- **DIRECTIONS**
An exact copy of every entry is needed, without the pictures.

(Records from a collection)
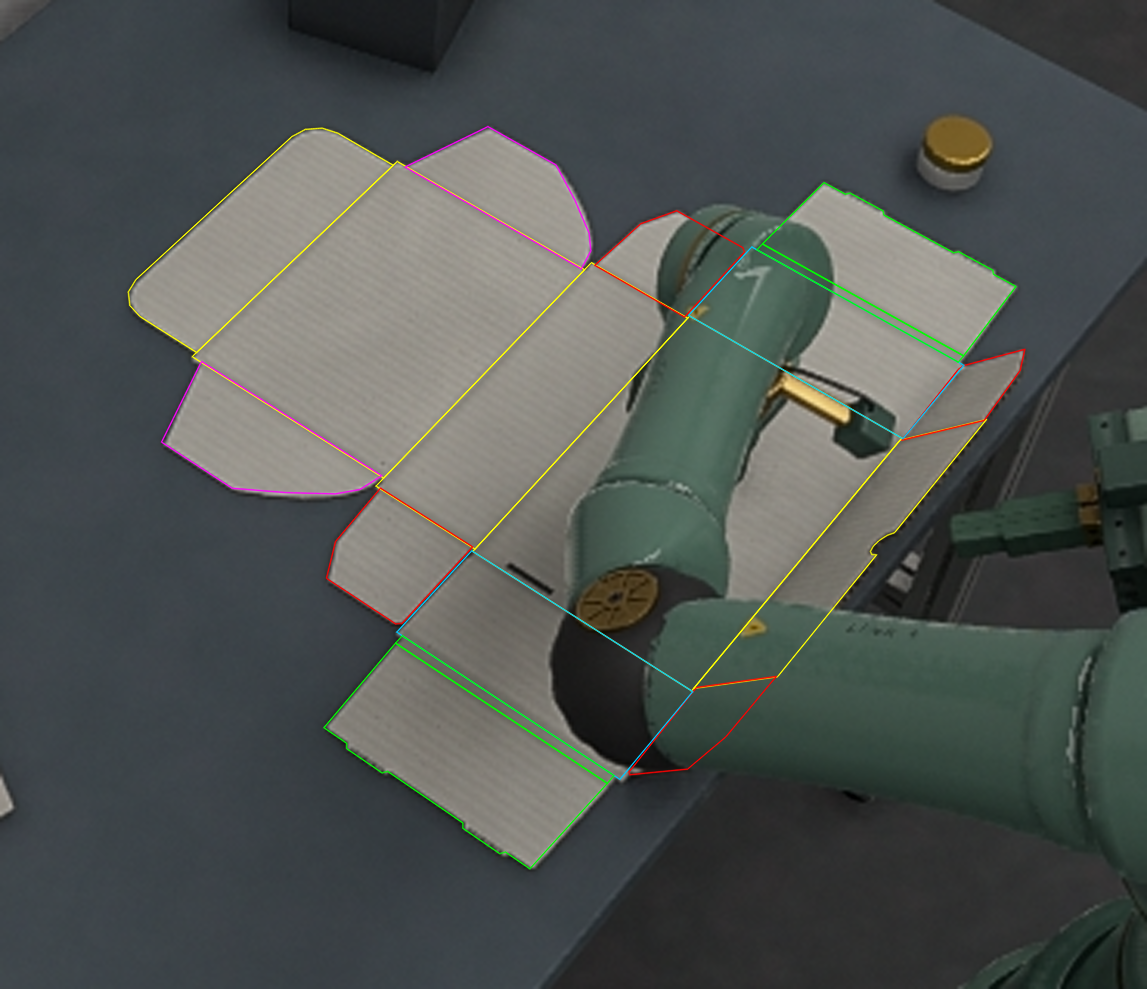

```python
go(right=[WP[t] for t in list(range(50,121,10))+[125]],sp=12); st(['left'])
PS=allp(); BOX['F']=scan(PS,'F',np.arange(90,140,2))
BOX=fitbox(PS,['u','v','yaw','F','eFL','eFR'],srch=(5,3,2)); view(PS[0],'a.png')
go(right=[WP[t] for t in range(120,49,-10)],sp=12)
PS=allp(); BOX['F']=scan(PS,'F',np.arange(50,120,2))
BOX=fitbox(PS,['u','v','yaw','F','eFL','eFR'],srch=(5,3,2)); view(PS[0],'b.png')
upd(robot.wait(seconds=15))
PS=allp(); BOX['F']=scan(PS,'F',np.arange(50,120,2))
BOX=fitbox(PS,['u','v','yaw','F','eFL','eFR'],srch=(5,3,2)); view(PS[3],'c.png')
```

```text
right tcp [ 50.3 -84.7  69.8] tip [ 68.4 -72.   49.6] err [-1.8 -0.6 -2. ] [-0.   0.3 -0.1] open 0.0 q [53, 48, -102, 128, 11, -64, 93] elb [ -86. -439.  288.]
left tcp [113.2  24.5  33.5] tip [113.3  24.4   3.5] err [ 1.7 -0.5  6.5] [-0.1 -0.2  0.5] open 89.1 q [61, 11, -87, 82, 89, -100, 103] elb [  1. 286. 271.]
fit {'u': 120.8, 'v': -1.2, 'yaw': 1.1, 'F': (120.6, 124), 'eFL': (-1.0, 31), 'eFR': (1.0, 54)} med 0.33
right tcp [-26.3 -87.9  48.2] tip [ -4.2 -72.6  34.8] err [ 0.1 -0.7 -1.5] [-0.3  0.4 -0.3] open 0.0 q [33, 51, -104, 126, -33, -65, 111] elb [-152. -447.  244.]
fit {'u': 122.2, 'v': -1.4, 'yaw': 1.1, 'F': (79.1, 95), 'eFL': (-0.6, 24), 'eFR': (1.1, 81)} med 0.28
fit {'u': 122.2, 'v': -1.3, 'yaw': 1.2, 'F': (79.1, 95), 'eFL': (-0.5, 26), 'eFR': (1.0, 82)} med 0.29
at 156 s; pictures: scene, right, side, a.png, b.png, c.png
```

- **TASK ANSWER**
```python
go(right=[WP[t] for t in list(range(50,121,10))+[125]],sp=12); st(['left'])
PS=allp(); BOX['F']=scan(PS,'F',np.arange(90,140,2))
BOX=fitbox(PS,['u','v','yaw','F','eFL','eFR'],srch=(5,3,2)); view(PS[0],'a.png')
go(right=[WP[t] for t in range(120,49,-10)],sp=12)
PS=allp(); BOX['F']=scan(PS,'F',np.arange(50,120,2))
BOX=fitbox(PS,['u','v','yaw','F','eFL','eFR'],srch=(5,3,2)); view(PS[0],'b.png')
upd(robot.wait(seconds=15))
PS=allp(); BOX['F']=scan(PS,'F',np.arange(50,120,2))
BOX=fitbox(PS,['u','v','yaw','F','eFL','eFR'],srch=(5,3,2)); view(PS[3],'c.png')
```

```text
right tcp [ 50.3 -84.7  69.8] tip [ 68.4 -72.   49.6] err [-1.8 -0.6 -2. ] [-0.   0.3 -0.1] open 0.0 q [53, 48, -102, 128, 11, -64, 93] elb [ -86. -439.  288.]
left tcp [113.2  24.5  33.5] tip [113.3  24.4   3.5] err [ 1.7 -0.5  6.5] [-0.1 -0.2  0.5] open 89.1 q [61, 11, -87, 82, 89, -100, 103] elb [  1. 286. 271.]
fit {'u': 120.8, 'v': -1.2, 'yaw': 1.1, 'F': (120.6, 124), 'eFL': (-1.0, 31), 'eFR': (1.0, 54)} med 0.33
right tcp [-26.3 -87.9  48.2] tip [ -4.2 -72.6  34.8] err [ 0.1 -0.7 -1.5] [-0.3  0.4 -0.3] open 0.0 q [33, 51, -104, 126, -33, -65, 111] elb [-152. -447.  244.]
fit {'u': 122.2, 'v': -1.4, 'yaw': 1.1, 'F': (79.1, 95), 'eFL': (-0.6, 24), 'eFR': (1.1, 81)} med 0.28
fit {'u': 122.2, 'v': -1.3, 'yaw': 1.2, 'F': (79.1, 95), 'eFL': (-0.5, 26), 'eFR': (1.0, 82)} med 0.29
at 156 s; pictures: scene, right, side, a.png, b.png, c.png
```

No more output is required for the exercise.